FDA approves controversial abortion pill for US use
Anti-abortion activists worry about health risks; proponents say it's a surgery alternative.
The decision by the Food and Drug Administration yesterday to approve the use of the abortion pill RU-486 could fundamentally change the debate over one of the most divisive social issues in America.
It marks a major victory for those who battled for 12 years to bring the early-abortion method to the United States. Coming in the midst of an election year, the FDA's decision is also sure to generate fierce new controversy in the presidential campaign.
Republican candidate George W. Bush opposes abortion.
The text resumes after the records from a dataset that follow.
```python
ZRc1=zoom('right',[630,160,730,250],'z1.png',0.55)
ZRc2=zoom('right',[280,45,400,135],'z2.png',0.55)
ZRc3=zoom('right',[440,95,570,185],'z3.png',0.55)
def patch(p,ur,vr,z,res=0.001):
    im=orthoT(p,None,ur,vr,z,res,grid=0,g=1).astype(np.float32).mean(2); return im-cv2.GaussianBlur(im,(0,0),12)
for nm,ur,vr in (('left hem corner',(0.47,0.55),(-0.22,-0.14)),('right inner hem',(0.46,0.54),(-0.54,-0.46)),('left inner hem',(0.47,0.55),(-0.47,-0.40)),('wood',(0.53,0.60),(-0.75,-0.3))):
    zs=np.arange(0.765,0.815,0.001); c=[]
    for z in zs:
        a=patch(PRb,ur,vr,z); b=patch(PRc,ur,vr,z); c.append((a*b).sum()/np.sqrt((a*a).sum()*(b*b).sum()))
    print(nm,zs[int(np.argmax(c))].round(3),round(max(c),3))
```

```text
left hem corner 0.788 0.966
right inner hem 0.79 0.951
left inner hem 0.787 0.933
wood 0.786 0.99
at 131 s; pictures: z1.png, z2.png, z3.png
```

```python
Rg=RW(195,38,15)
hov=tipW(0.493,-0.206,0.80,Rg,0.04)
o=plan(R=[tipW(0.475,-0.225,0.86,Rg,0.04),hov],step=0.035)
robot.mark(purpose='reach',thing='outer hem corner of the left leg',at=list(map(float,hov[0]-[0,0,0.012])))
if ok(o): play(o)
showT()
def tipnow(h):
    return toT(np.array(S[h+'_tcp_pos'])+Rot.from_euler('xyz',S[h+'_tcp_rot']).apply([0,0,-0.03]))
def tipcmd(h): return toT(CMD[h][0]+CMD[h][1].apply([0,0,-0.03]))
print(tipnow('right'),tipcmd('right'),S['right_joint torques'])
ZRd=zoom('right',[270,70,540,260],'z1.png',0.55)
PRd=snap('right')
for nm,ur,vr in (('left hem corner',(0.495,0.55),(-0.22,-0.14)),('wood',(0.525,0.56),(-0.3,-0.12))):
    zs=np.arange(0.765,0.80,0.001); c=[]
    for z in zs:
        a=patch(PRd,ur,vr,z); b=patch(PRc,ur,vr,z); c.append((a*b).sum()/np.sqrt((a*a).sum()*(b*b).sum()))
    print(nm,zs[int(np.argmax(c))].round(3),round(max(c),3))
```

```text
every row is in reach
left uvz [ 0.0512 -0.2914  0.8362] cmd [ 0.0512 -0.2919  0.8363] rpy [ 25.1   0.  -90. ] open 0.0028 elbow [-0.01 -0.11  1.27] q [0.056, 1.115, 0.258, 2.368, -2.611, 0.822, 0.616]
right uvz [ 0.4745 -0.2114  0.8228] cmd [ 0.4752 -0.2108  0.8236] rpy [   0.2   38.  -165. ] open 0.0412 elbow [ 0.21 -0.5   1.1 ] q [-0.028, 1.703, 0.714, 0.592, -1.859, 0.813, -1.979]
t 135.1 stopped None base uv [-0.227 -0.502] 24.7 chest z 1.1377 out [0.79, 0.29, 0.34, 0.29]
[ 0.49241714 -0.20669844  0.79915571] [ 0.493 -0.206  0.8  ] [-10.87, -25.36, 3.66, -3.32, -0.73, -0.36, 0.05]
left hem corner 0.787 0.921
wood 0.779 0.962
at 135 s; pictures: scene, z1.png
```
His father's administration banned RU-486 from this country in 1989. The abortion-rights Clinton-Gore administration worked for seven years to bring RU-486 here.
Proponents say the pill, which has been used by millions of women in 13 countries, could transform abortion in the US by making it more accessible and more private. But it can be used only in the earliest weeks of pregnancy. Anti-abortion organizations have fought to keep RU-486 out of the US since the drug debuted in France in 1988. They pledged to continue the fight.
To ensure the pill is used accurately and safely, the FDA mandated that women be given special brochures called "MedGuides" explaining who is eligible for a pill-caused abortion and what side effects to expect. They must make three trips to the doctor to undergo the procedure.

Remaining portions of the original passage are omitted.